Inchcape agrees to sell Russian business at large loss

Inchcape agrees to sell Russian business at large loss, but reveals enhanced profit forecast

  • London-listed company Inchcape celebrates its 175th anniversary this year
  • It expects to record a non-cash pre-tax loss of around £240m from the deal
  • Payment of the buying price will be made in annual instalments over five years

Car dealership chain Inchcape has announced a deal to offload its business in Russia following the country’s full-scale invasion of Ukraine.

The London-listed firm, which celebrates its 175th anniversary this year, said that local management in Russia had agreed to pay €76million (£63million) to take over the business.

Completion of the deal is anticipated to close next month, and will see payment of the acquisition price deferred and made in annual instalments over a five-year period.

Big Brands: Inchcape's Russian business consists of retail-only operations for some of the world's most famous car brands, such as Jaguar Land Rover, BMW and Toyota

Big Brands: Inchcape’s Russian business consists of retail-only operations for some of the world’s most famous car brands, such as Jaguar Land Rover, BMW and Toyota

However, it expects to record a non-cash loss before tax of around £240million from the transaction, with £140million deriving from foreign exchange translation losses.

Inchcape declared its intention to leave Russia on 15 March when it stated that owning business interests in the country was ‘no longer tenable’ given the conflict in Ukraine and the worsening humanitarian situation that has resulted.

Its Russian division consists of retail-only operations for some of the world’s most famous car brands, such as Jaguar Land Rover, BMW and Toyota, and was responsible for around £740million, or 10 per cent, of its total revenue last year.

The firm had previously run Toyota and Audi dealerships in St. Petersburg before selling those operations for £70million in April 2021 as part of a move towards boosting its automotive distribution operations and reducing its reliance on retail.

Yet while the departure from Russia will cause a financial hit for the business, Inchcape revealed an upgraded forecast today as high demand for vehicles in short supply boosted sale prices.

As a consequence, reported revenue in the first three months of 2022 grew by 6 per cent, with its distribution division experiencing 9 per cent growth, while total organic sales increased by 13 per cent. 

Quieter month: Industry trade body The Society of Motor Manufacturers and Traders (SMMT) revealed today that car production in the UK plummeted by a third in March

Quieter month: Industry trade body The Society of Motor Manufacturers and Traders (SMMT) revealed today that car production in the UK plummeted by a third in March

Pre-tax profits of ‘at least’ £300million, excluding Russia, are now expected for this financial year, compared to the previous estimate of ‘around’ £300million, a jump of a quarter on last year.

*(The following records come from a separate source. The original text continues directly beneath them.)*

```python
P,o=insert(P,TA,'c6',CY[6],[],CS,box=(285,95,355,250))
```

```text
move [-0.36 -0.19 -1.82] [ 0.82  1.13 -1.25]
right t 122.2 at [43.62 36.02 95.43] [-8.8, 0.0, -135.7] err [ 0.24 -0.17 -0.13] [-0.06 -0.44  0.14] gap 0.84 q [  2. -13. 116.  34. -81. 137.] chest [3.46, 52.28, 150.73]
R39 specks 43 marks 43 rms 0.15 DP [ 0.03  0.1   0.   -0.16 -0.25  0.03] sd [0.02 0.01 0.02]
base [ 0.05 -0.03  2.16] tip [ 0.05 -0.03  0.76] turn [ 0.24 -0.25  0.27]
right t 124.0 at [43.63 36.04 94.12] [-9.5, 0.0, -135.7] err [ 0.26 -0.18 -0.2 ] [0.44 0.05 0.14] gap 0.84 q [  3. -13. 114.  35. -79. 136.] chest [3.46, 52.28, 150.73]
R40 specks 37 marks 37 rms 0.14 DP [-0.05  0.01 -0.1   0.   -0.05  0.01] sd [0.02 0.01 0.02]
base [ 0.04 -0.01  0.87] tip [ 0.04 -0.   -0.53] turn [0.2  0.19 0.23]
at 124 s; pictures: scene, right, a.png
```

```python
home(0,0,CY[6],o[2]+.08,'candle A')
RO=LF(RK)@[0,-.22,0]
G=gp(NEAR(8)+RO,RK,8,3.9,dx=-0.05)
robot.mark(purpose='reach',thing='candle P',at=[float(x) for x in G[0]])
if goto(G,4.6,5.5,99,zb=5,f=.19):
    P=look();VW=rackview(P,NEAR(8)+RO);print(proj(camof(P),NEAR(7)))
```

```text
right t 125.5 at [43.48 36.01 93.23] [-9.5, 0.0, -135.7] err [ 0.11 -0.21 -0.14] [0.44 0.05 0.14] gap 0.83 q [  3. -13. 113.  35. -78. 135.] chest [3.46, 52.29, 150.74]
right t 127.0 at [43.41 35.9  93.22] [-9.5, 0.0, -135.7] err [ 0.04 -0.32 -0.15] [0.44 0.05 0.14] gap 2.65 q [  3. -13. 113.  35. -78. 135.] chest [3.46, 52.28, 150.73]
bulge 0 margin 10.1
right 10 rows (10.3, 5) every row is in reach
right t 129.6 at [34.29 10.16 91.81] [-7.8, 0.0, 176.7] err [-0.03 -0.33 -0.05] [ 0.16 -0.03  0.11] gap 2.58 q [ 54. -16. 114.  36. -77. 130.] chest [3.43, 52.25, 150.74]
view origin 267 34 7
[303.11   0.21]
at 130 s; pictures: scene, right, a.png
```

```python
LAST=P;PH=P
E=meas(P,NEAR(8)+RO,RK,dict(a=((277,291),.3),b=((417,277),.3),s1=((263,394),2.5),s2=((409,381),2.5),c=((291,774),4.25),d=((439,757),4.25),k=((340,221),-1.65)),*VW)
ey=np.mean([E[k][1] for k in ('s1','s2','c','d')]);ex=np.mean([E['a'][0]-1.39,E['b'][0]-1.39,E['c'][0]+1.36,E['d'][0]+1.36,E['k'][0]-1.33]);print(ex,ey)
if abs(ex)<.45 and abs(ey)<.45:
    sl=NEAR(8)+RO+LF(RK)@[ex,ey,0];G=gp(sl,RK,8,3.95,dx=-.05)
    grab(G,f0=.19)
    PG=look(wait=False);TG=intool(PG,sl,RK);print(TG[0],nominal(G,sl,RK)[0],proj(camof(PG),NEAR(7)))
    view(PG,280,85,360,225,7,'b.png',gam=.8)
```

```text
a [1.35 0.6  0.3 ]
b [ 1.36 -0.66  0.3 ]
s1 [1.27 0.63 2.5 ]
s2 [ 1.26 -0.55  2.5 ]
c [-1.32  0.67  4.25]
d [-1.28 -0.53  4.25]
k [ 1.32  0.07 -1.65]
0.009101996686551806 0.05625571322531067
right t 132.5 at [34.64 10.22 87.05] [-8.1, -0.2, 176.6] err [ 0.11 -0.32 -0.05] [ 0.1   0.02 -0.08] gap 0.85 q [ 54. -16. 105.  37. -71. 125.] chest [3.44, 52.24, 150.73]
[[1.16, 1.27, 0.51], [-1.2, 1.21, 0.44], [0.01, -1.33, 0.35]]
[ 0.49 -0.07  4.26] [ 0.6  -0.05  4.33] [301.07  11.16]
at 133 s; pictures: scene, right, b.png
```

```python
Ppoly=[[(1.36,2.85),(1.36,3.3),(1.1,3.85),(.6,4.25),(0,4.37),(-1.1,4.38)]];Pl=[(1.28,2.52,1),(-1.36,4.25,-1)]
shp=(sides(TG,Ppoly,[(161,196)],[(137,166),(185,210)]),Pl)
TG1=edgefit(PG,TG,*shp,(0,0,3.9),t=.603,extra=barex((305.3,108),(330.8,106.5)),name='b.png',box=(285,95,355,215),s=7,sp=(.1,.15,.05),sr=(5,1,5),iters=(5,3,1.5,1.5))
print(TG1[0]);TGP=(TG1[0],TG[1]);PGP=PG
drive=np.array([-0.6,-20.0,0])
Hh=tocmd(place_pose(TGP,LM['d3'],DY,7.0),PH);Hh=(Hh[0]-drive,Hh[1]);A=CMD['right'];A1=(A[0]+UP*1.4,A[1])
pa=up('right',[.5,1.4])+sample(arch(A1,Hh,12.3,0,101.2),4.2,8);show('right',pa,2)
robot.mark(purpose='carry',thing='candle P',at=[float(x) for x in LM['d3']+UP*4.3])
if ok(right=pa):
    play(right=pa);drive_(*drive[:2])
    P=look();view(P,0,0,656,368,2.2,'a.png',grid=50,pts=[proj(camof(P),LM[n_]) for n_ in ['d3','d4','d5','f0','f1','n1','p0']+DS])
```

Strong sales expansion was noted by the group in multiple markets, including the UK, despite the low supply of vehicles, the Americas, Africa, and Australasia, where there was a ‘robust’ performance in the aftermarket division.

‘So far in 2022, we have experienced a continuation of the trends from last year, with demand ahead of supply, and high margins. We expect this trend will continue for at least the remainder of the year,’ the company remarked.

Inchcape shares rose 6.4 per cent to 708.5p on Thursday, although their value has still fallen by more than 20 per cent in the past three months. 

Inchcape’s trading update comes on the same day that car production in the UK was revealed to have plummeted by a third last month, according to industry trade body The Society of Motor Manufacturers and Traders (SMMT).

British factories only produced 76,000 automobiles in March, the worst figure for that month since the global financial crisis in 2009, which the SMMT blamed on a shortage of chips, the Ukraine war, and increasing energy costs.